Evaluating The WTC Finalists

Critic Herbert Muschamp writes that the choices are clear. “Daniel Libeskind’s project for the World Trade Center site is a startlingly aggressive tour de force, a war memorial to a looming conflict that has scarcely begun. The Think team’s proposal, on the other hand, offers an image of peacetime aspirations so idealistic as to seem nearly unrealizable.Compared with Think’s proposal, Mr. Libeskind’s design looks stunted. Had the competition been intended to capture the fractured state of shock felt soon after 9/11, this plan would probably deserve first place. But why, after all, should a large piece of Manhattan be permanently dedicated to an artistic representation of enemy assault? It is an astonishingly tasteless idea.
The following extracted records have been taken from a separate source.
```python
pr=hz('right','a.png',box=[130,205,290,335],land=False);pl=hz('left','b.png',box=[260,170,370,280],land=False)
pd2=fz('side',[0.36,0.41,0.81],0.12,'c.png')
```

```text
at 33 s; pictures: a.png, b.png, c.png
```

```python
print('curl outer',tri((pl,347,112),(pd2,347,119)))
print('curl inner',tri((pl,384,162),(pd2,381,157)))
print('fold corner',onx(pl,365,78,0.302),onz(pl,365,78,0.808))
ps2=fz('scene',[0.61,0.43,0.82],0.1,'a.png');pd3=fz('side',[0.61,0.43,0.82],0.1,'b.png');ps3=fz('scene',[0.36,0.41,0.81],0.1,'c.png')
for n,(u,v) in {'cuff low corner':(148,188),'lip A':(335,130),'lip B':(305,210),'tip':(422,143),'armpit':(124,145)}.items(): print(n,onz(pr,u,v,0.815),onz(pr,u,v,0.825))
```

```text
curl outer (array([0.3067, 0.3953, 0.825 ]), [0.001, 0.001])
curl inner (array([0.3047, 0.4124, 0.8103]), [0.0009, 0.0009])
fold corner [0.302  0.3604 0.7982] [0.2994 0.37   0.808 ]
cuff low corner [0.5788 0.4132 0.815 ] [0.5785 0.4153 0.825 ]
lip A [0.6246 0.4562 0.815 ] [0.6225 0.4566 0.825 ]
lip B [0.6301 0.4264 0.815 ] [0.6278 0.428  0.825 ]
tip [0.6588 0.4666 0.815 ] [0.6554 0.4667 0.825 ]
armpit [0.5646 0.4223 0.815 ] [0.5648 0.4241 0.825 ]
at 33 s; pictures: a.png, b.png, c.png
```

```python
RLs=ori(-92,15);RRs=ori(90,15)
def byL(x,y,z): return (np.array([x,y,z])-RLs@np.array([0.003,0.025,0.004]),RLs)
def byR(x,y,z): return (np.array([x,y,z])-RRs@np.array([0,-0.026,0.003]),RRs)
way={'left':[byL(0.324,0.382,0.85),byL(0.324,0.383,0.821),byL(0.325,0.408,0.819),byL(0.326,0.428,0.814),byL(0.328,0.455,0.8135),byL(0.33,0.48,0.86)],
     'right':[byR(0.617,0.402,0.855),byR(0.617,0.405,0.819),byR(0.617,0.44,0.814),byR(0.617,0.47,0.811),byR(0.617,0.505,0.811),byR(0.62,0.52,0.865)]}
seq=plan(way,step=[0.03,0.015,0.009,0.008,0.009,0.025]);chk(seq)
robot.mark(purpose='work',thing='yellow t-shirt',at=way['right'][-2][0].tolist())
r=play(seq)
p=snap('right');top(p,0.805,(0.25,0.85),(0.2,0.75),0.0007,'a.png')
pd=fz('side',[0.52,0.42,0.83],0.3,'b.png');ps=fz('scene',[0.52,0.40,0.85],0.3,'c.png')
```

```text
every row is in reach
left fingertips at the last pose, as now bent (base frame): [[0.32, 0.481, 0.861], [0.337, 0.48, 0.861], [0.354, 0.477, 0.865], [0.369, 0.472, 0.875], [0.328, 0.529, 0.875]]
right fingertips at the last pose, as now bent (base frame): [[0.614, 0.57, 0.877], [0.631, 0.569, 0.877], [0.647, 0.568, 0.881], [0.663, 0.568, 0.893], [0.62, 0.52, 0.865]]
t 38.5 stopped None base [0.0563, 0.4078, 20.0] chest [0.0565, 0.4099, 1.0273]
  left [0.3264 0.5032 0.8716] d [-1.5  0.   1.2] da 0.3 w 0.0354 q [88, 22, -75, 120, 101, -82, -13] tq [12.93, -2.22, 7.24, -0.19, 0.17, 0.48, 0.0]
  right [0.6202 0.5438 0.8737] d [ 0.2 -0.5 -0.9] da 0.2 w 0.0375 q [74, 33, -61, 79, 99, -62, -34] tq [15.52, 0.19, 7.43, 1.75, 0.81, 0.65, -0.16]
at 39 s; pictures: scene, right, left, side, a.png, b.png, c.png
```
It has produced a predictably kitsch result.”

WTC Choices On Target

There seems to be general satisfaction with the choice of finalists for the World Trade Center site. “The process of deciding what will replace the destroyed World Trade Center has produced a unique cultural moment. In previous years, when there has been a major cultural issue playing itself out in public, people largely rallied to make clear what they didn’t want. The debate about the World Trade Center site has turned all that on its head. Not surprisingly, there is an unprecedented level of public engagement with and emotional investment in this project. And that involvement has driven the project forward but led it to embrace the most ‘cutting edge’ designs – Mr. Libeskind’s and THINK’s.”